Preah Khan Reach Svay Rieng ព្រះខ័នរាជស្វាយរៀង
- Full name: Preah Khan Reach Svay Rieng Football Club
- Nickname: The Blue Swords
- Short name: PKRSRFC
- Founded: 1997; 29 years ago as Preah Khan Reach Football Club 2013; 13 years ago as Preah Khan Reach Svay Rieng Football Club
- Ground: Svay Rieng Stadium Morodok Techo National Stadium (selected matches)
- Capacity: 7,500 60,000
- Chairman: Dy Vichea
- Head coach: Mattew McConkey
- League: Cambodian Premier League
- 2025–26: Cambodian Premier League, 1st of 11 (champions)
- Website: pkrsvayriengfc.com
| Home colours | Away colours | Third colours |

= Preah Khan Reach Svay Rieng FC =

Association football club in Cambodia

Preah Khan Reach Svay Rieng Football Club (ក្លឹបបាល់ទាត់ព្រះខ័នរាជស្វាយរៀង), also known as PKR Svay Rieng, is a professional football club based in Krong Svay Rieng, Svay Rieng province, Cambodia, that plays in the Cambodian Premier League. The club has won 5 domestic league titles and 5 Hun Sen Cup titles. Its women's section plays in the Cambodian Women's League.

==History==
The club was founded in 1997 by General Sao Sokha, and was originally based in Phnom Penh, under the name Preah Khan Reach. In 2011, the club won their first major honour, the 2011 Hun Sen Cup, after beating Build Bright United by 2–0. Sam El Nasa and Khoun Laboravy scored the goals. The club managed to retain their title in the 2012 Hun Sen Cup after winning against Nagacorp by 2–1. In May 2013, the club was renamed as Preah Khan Reach Svay Rieng, when the decision was made to relocate to Svay Rieng by Dy Vichea. In the first season under the new name, they ended up becoming the 2013 Cambodian League champions. The club automatically qualified for the 2014 AFC President's Cup, being placed against Nepali Manang Marshyangdi Club and Mongolian Erchim. However, Svay Rieng lost both of their fixtures and finished last in the group table.

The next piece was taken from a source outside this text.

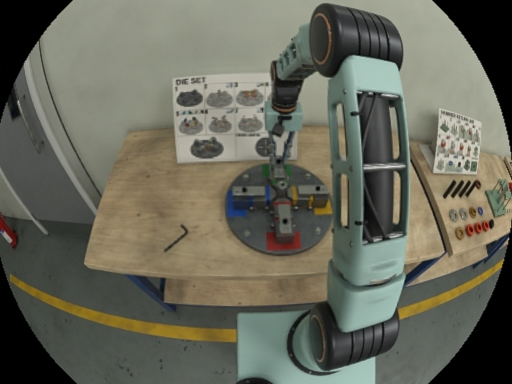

In 2019, Svay Rieng won their second league title and qualified to the 2020 AFC Cup qualifying play-offs, playing against Laos side Master 7. Svay Rieng ended up winning both of the qualifying matches with 7–1 on aggregate and qualified to the group stage. The club was then placed in Group G alongside Philippines club Ceres–Negros, Indonesian club Bali United and Vietnamese club Than Quảng Ninh. On 25 February 2020, the club recorded their first win in the AFC competitions after defeating Bali United by 2–1. However, due to the rising cases of the COVID-19 pandemic, the tournament was cancelled.

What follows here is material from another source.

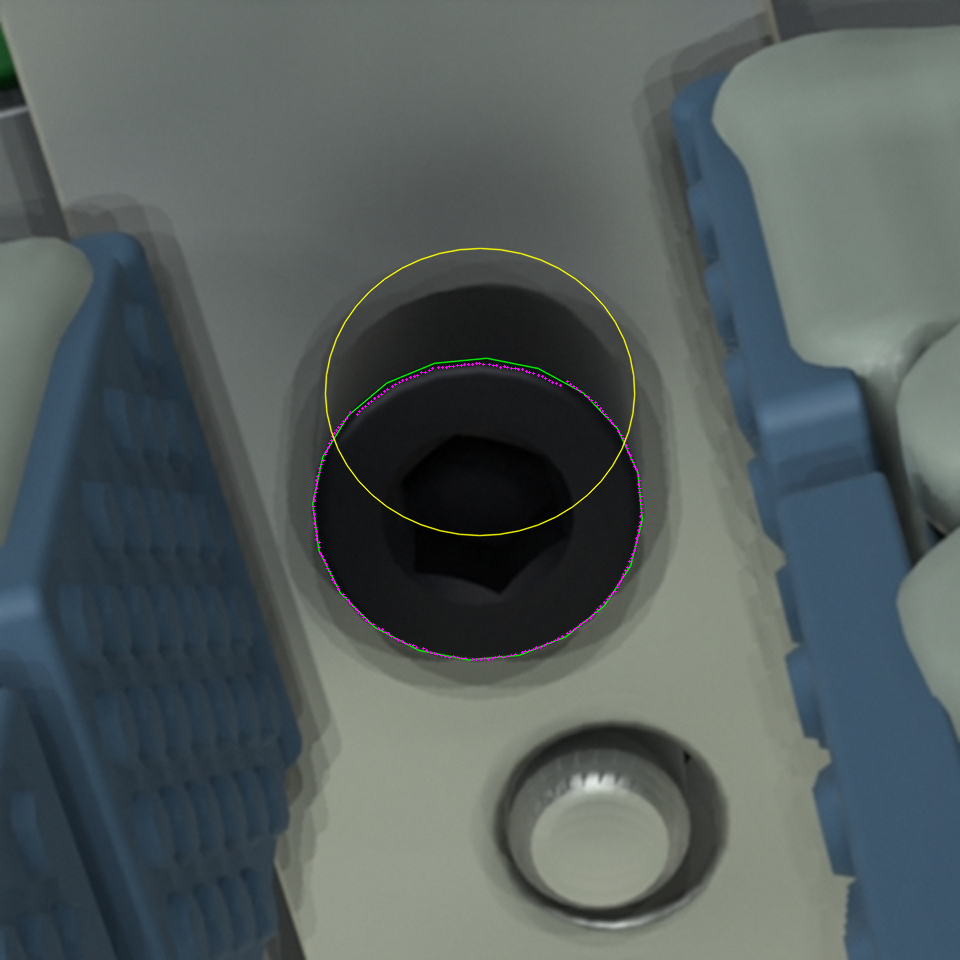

Svay Rieng then won their third league title during the 2023–24 season, qualified for the 2024–25 AFC Challenge League and also participated in the returning 2024–25 ASEAN Club Championship. The club faced off against Lao side Young Elephants in the ASEAN Club Championship play-off round where they won 8–3 on aggregate, thus qualifying to Group A alongside Malaysian Terengganu, Thai BG Pathum United, Indonesian PSM Makassar, Vietnamese Đông Á Thanh Hóa and Myanmar Shan United. On 21 August 2024, Svay Rieng won 3–2 against Terengganu at the Sultan Mizan Zainal Abidin Stadium. Svay Rieng was knocked out of the competition after failing to qualify to the next round.

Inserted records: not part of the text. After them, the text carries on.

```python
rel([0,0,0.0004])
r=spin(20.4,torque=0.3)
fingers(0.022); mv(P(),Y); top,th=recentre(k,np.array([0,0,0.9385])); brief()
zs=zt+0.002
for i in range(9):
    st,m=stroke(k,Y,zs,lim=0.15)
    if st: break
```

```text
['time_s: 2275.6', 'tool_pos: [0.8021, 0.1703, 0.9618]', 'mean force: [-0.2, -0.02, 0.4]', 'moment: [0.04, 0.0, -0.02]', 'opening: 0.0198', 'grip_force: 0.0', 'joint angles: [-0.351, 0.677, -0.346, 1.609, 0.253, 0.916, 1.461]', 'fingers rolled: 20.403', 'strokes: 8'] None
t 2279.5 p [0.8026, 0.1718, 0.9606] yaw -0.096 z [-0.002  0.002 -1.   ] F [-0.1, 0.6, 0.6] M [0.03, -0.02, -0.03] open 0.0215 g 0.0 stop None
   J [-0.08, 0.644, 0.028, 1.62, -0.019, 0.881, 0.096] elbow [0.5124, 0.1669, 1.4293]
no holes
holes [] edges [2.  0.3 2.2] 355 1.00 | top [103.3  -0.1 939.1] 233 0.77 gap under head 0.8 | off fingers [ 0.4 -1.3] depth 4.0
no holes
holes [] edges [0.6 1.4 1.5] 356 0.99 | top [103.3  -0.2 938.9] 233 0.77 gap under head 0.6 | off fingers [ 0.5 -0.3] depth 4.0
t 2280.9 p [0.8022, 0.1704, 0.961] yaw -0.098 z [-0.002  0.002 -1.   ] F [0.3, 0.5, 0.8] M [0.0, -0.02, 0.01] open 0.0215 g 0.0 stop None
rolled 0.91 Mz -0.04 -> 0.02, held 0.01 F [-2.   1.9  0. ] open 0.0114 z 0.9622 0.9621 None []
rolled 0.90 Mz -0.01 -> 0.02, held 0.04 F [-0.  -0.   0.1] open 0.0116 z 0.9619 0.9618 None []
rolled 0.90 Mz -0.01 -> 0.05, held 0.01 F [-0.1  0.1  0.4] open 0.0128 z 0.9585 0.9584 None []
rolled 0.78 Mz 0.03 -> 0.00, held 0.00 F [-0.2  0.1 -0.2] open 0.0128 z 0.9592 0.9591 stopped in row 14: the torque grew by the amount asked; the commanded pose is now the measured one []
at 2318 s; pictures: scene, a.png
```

In the 2024-25 AFC Challenge League, Svay Rieng were placed alongside Indonesian side Madura United and Mongolian side SP Falcons in the group stage. The club won 2–1 against SP Falcons and lost 2-1 to Madura, but still qualified for the quarter-finals as group runners-up. In the quarter-finals, Svay Rieng faced Myanmar's Shan United, ultimately winning 7-4 on aggregate, and in the semi-finals they defeated Madura United 6–3 on aggregate. In what was Svay Rieng's first continental final, they faced FK Arkadag of Turkmenistan but lost to the Turkmen side 2-1 after extra time.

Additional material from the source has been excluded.